Promising preliminary data regarding the use of PWI have been reported in three prospective clinical studies. The DEFUSE study was a prospective open-label pilot study of intravenous tPA administered in the three to six hour time-window. It supports the PWI/DWI mismatch hypothesis by demonstrating that patients with PWI/DWI mismatch are likely to benefit from restoration of blood flow whereas patients without mismatch are not. DIAS and DEDAS were phase II double-blind placebo-controlled safety trials of desmoteplase (a thrombolytic agent) administered in the three to nine hour time-window. Only patients with a PWI/DWI mismatch were eligible for enrollment in these trials. In both studies reperfusion was associated with favorable clinical outcome.

Despite these promising pilot studies, perfusion imaging has not led to major breakthroughs in clinical research protocols. DIAS-2, a phase III double-blind randomized-controlled study, which selected patients based on either a PWI/DWI mismatch or a CTP mismatch, did not demonstrate improved clinical outcomes in patients treated with desmoteplase. Future trials are thus needed to better define the role of perfusion imaging in the selection of acute stroke patients for therapies aimed at restoring blood flow. Results of EPITHET, an Australian double-blind placebo-controlled trial of intravenous tPA administered in the three to six hour time-window, will help achieve this goal. MRIs were obtained prior to and three to five days following tPA administration in EPITHET. Results of this study will be presented at the February 2008 AHA Stroke meeting in New Orleans. Results of MR-RESCUE—an ongoing placebo controlled-trial of mechanical thrombectomy in patients selected based on PWI/DWI mismatch—will provide further evidence of the utility or futility of perfusion imaging in acute stroke.

Summary

Perfusion imaging has great promise in selecting patients for acute stroke treatment. However, before it is ready for prime time, the benefit of perfusion imaging needs to be demonstrated in an acute stroke trial.

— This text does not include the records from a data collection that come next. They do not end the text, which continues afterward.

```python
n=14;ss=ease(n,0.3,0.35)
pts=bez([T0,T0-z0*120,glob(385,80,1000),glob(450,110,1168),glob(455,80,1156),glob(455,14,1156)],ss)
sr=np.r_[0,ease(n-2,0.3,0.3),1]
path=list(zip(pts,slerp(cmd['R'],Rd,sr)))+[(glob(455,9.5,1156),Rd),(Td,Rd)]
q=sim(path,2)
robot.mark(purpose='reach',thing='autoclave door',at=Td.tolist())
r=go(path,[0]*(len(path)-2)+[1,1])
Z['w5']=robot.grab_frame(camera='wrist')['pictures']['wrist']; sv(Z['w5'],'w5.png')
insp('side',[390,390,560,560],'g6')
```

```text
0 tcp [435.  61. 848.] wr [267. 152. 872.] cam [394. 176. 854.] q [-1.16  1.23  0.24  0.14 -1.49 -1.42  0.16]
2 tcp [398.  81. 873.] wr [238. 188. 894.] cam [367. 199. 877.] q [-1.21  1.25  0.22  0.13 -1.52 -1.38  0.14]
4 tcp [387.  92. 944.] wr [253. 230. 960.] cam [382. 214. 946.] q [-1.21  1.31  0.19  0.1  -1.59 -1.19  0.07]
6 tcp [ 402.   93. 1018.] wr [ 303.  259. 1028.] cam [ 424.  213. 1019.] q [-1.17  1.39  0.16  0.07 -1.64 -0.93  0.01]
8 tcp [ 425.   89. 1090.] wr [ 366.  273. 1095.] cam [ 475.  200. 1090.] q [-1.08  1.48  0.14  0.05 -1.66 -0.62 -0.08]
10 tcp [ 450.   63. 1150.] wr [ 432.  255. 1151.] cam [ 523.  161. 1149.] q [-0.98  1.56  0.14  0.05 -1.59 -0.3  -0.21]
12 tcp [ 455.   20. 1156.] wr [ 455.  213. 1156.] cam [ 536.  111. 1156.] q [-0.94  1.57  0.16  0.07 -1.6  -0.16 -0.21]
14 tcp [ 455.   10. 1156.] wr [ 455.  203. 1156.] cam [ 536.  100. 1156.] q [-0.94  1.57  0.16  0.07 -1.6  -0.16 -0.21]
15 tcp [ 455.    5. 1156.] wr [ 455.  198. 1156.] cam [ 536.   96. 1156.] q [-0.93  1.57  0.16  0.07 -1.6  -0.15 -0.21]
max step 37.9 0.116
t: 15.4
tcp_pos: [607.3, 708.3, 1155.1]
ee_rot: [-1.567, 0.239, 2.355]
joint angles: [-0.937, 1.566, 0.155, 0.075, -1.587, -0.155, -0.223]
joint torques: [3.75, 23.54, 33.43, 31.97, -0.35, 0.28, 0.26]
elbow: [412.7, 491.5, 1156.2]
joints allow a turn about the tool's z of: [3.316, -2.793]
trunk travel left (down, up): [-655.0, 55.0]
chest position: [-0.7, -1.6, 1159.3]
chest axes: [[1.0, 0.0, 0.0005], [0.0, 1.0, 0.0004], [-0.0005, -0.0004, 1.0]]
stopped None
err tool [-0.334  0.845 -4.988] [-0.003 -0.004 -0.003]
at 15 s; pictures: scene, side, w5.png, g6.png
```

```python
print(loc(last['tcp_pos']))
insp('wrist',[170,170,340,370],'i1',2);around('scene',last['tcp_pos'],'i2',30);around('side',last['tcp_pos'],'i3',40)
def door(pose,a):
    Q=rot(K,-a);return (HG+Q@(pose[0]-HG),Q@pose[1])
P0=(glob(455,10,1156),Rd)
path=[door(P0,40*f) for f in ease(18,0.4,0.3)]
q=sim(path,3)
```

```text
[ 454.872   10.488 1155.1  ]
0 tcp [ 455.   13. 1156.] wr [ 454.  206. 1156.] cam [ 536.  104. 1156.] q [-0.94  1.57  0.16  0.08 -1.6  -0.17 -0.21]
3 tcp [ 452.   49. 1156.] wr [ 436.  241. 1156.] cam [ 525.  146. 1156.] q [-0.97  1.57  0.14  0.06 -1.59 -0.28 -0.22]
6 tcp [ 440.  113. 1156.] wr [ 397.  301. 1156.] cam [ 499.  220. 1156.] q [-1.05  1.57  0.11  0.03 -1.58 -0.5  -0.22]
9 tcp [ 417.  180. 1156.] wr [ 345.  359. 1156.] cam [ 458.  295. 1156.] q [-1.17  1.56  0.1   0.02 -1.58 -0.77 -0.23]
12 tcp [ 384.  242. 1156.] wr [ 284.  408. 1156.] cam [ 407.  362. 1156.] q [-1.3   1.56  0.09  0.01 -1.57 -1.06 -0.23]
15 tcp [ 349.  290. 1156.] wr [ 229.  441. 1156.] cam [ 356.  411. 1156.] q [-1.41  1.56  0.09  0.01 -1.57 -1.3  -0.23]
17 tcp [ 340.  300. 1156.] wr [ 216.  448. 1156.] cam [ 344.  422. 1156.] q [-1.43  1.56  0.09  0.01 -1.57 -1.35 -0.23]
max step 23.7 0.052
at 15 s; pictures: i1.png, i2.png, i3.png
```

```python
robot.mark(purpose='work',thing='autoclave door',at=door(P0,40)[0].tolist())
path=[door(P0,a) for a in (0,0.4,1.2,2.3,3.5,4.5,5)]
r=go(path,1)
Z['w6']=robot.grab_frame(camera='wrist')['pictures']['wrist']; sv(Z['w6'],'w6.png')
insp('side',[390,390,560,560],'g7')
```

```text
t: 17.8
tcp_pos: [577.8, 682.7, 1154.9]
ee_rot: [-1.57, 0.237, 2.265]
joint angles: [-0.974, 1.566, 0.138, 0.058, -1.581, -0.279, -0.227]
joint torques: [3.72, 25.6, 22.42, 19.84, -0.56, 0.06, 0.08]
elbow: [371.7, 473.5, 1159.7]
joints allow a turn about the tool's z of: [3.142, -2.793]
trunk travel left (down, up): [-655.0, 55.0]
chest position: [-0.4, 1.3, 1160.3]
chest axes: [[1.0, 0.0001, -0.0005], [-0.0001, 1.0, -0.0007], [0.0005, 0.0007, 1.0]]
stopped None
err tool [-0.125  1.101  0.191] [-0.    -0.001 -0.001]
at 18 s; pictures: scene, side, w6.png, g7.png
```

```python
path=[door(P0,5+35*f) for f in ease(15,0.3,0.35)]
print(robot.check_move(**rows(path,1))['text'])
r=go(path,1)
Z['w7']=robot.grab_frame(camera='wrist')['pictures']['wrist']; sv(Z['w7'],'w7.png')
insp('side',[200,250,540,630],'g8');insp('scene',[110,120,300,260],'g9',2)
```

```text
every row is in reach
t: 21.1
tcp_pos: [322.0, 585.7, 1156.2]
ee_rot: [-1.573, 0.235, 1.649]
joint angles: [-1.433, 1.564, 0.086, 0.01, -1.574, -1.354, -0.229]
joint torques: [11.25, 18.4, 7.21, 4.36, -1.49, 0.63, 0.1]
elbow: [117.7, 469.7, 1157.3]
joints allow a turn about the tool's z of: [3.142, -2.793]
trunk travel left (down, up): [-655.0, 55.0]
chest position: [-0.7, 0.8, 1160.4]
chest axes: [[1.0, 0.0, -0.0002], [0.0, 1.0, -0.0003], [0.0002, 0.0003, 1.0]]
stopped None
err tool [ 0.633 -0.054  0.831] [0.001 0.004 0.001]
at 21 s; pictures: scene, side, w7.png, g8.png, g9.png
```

Detailed reviews of acute stroke perfusion imaging:
Kohrmann M, Juttler E, Huttner HB, Nowe T, Schellinger PD. Acute stroke imaging for thrombolytic therapy--an update. Cerebrovascular diseases. 2007;24:161-169 Muir KW, Buchan A, von Kummer R, Rother J, Baron J-C. Imaging of acute stroke. The Lancet Neurology. 2006;5:755-768

Author Disclosure

Disclosure: Dr. Lansberg has received personal compensation to attend an advisory meeting for Nuvelo, maker of alfimeprase. He has served as an expert witness for medical legal reviews regarding stroke cases. He has received research support from the National Institute of Neurological Disorders and Stroke (K23 career development award) and an internal Stanford University grant (Bio-X).